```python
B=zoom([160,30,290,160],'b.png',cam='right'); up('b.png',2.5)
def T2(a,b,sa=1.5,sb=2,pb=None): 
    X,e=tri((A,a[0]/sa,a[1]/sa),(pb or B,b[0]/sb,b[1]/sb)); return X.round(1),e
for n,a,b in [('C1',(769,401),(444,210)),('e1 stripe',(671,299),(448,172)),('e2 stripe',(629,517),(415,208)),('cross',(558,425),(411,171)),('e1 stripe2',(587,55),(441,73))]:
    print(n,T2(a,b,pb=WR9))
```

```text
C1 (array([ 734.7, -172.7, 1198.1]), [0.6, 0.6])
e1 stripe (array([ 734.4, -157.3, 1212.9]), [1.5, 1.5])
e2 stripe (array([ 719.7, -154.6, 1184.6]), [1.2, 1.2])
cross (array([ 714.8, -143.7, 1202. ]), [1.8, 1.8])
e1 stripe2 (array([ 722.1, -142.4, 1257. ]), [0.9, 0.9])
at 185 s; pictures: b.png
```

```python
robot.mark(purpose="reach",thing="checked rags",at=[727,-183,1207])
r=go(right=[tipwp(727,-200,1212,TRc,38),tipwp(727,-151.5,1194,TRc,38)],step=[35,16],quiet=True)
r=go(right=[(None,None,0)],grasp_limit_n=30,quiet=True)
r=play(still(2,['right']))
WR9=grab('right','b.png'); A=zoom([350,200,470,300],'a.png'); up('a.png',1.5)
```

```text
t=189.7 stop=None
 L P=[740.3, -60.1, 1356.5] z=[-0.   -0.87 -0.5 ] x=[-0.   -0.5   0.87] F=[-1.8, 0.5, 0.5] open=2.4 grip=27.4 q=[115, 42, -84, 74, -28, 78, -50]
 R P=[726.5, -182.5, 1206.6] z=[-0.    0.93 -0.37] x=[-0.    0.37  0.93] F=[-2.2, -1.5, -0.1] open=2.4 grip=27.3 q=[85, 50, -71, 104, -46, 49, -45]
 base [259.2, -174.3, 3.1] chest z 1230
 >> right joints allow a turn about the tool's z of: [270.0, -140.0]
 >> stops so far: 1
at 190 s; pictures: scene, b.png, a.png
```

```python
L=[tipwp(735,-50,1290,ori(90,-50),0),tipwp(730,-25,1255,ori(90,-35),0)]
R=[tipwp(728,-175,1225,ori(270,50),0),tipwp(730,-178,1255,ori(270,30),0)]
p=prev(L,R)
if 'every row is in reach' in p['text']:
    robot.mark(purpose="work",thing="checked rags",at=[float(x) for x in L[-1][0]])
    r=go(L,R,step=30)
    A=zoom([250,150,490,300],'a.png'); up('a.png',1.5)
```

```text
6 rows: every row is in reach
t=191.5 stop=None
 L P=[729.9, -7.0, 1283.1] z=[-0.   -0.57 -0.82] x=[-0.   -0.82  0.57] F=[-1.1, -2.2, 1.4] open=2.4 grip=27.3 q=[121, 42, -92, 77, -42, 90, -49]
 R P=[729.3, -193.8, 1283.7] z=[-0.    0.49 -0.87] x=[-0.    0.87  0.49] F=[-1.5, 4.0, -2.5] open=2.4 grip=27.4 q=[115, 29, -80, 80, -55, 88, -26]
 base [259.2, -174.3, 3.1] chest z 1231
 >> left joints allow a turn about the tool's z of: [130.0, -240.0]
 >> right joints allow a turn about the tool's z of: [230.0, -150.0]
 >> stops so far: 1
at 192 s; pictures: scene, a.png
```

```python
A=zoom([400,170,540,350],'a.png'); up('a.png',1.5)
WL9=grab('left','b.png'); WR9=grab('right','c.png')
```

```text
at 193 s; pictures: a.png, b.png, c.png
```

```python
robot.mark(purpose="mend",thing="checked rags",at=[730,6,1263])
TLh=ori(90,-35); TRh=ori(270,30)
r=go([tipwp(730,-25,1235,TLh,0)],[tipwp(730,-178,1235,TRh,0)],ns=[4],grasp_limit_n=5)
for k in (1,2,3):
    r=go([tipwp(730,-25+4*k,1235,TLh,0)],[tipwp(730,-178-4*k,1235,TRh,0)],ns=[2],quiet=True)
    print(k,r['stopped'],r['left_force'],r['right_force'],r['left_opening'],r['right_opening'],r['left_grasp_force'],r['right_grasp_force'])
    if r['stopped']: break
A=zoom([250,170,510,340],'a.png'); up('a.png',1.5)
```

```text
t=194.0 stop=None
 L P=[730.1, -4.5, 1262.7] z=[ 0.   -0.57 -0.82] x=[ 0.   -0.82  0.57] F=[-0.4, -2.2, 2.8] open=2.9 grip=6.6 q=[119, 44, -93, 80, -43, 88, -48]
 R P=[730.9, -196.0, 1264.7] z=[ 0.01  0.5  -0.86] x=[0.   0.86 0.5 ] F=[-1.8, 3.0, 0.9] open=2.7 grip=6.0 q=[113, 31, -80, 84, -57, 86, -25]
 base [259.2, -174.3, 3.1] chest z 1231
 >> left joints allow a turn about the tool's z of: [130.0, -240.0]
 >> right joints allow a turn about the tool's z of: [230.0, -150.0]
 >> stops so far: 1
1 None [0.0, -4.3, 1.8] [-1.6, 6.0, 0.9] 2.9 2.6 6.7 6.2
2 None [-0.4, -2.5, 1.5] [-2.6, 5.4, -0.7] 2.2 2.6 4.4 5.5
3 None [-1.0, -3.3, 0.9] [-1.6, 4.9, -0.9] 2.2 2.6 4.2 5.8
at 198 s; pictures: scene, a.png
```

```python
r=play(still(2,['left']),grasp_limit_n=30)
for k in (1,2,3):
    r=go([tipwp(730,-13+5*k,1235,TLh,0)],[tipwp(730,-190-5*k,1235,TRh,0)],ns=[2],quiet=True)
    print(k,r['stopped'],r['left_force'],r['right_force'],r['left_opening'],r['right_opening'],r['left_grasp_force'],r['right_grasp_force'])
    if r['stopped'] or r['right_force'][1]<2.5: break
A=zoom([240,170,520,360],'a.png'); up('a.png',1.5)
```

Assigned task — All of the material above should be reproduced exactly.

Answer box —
```python
B=zoom([160,30,290,160],'b.png',cam='right'); up('b.png',2.5)
def T2(a,b,sa=1.5,sb=2,pb=None): 
    X,e=tri((A,a[0]/sa,a[1]/sa),(pb or B,b[0]/sb,b[1]/sb)); return X.round(1),e
for n,a,b in [('C1',(769,401),(444,210)),('e1 stripe',(671,299),(448,172)),('e2 stripe',(629,517),(415,208)),('cross',(558,425),(411,171)),('e1 stripe2',(587,55),(441,73))]:
    print(n,T2(a,b,pb=WR9))
```

```text
C1 (array([ 734.7, -172.7, 1198.1]), [0.6, 0.6])
e1 stripe (array([ 734.4, -157.3, 1212.9]), [1.5, 1.5])
e2 stripe (array([ 719.7, -154.6, 1184.6]), [1.2, 1.2])
cross (array([ 714.8, -143.7, 1202. ]), [1.8, 1.8])
e1 stripe2 (array([ 722.1, -142.4, 1257. ]), [0.9, 0.9])
at 185 s; pictures: b.png
```

```python
robot.mark(purpose="reach",thing="checked rags",at=[727,-183,1207])
r=go(right=[tipwp(727,-200,1212,TRc,38),tipwp(727,-151.5,1194,TRc,38)],step=[35,16],quiet=True)
r=go(right=[(None,None,0)],grasp_limit_n=30,quiet=True)
r=play(still(2,['right']))
WR9=grab('right','b.png'); A=zoom([350,200,470,300],'a.png'); up('a.png',1.5)
```

```text
t=189.7 stop=None
 L P=[740.3, -60.1, 1356.5] z=[-0.   -0.87 -0.5 ] x=[-0.   -0.5   0.87] F=[-1.8, 0.5, 0.5] open=2.4 grip=27.4 q=[115, 42, -84, 74, -28, 78, -50]
 R P=[726.5, -182.5, 1206.6] z=[-0.    0.93 -0.37] x=[-0.    0.37  0.93] F=[-2.2, -1.5, -0.1] open=2.4 grip=27.3 q=[85, 50, -71, 104, -46, 49, -45]
 base [259.2, -174.3, 3.1] chest z 1230
 >> right joints allow a turn about the tool's z of: [270.0, -140.0]
 >> stops so far: 1
at 190 s; pictures: scene, b.png, a.png
```

```python
L=[tipwp(735,-50,1290,ori(90,-50),0),tipwp(730,-25,1255,ori(90,-35),0)]
R=[tipwp(728,-175,1225,ori(270,50),0),tipwp(730,-178,1255,ori(270,30),0)]
p=prev(L,R)
if 'every row is in reach' in p['text']:
    robot.mark(purpose="work",thing="checked rags",at=[float(x) for x in L[-1][0]])
    r=go(L,R,step=30)
    A=zoom([250,150,490,300],'a.png'); up('a.png',1.5)
```

```text
6 rows: every row is in reach
t=191.5 stop=None
 L P=[729.9, -7.0, 1283.1] z=[-0.   -0.57 -0.82] x=[-0.   -0.82  0.57] F=[-1.1, -2.2, 1.4] open=2.4 grip=27.3 q=[121, 42, -92, 77, -42, 90, -49]
 R P=[729.3, -193.8, 1283.7] z=[-0.    0.49 -0.87] x=[-0.    0.87  0.49] F=[-1.5, 4.0, -2.5] open=2.4 grip=27.4 q=[115, 29, -80, 80, -55, 88, -26]
 base [259.2, -174.3, 3.1] chest z 1231
 >> left joints allow a turn about the tool's z of: [130.0, -240.0]
 >> right joints allow a turn about the tool's z of: [230.0, -150.0]
 >> stops so far: 1
at 192 s; pictures: scene, a.png
```

```python
A=zoom([400,170,540,350],'a.png'); up('a.png',1.5)
WL9=grab('left','b.png'); WR9=grab('right','c.png')
```

```text
at 193 s; pictures: a.png, b.png, c.png
```

```python
robot.mark(purpose="mend",thing="checked rags",at=[730,6,1263])
TLh=ori(90,-35); TRh=ori(270,30)
r=go([tipwp(730,-25,1235,TLh,0)],[tipwp(730,-178,1235,TRh,0)],ns=[4],grasp_limit_n=5)
for k in (1,2,3):
    r=go([tipwp(730,-25+4*k,1235,TLh,0)],[tipwp(730,-178-4*k,1235,TRh,0)],ns=[2],quiet=True)
    print(k,r['stopped'],r['left_force'],r['right_force'],r['left_opening'],r['right_opening'],r['left_grasp_force'],r['right_grasp_force'])
    if r['stopped']: break
A=zoom([250,170,510,340],'a.png'); up('a.png',1.5)
```

```text
t=194.0 stop=None
 L P=[730.1, -4.5, 1262.7] z=[ 0.   -0.57 -0.82] x=[ 0.   -0.82  0.57] F=[-0.4, -2.2, 2.8] open=2.9 grip=6.6 q=[119, 44, -93, 80, -43, 88, -48]
 R P=[730.9, -196.0, 1264.7] z=[ 0.01  0.5  -0.86] x=[0.   0.86 0.5 ] F=[-1.8, 3.0, 0.9] open=2.7 grip=6.0 q=[113, 31, -80, 84, -57, 86, -25]
 base [259.2, -174.3, 3.1] chest z 1231
 >> left joints allow a turn about the tool's z of: [130.0, -240.0]
 >> right joints allow a turn about the tool's z of: [230.0, -150.0]
 >> stops so far: 1
1 None [0.0, -4.3, 1.8] [-1.6, 6.0, 0.9] 2.9 2.6 6.7 6.2
2 None [-0.4, -2.5, 1.5] [-2.6, 5.4, -0.7] 2.2 2.6 4.4 5.5
3 None [-1.0, -3.3, 0.9] [-1.6, 4.9, -0.9] 2.2 2.6 4.2 5.8
at 198 s; pictures: scene, a.png
```

```python
r=play(still(2,['left']),grasp_limit_n=30)
for k in (1,2,3):
    r=go([tipwp(730,-13+5*k,1235,TLh,0)],[tipwp(730,-190-5*k,1235,TRh,0)],ns=[2],quiet=True)
    print(k,r['stopped'],r['left_force'],r['right_force'],r['left_opening'],r['right_opening'],r['left_grasp_force'],r['right_grasp_force'])
    if r['stopped'] or r['right_force'][1]<2.5: break
A=zoom([240,170,520,360],'a.png'); up('a.png',1.5)
```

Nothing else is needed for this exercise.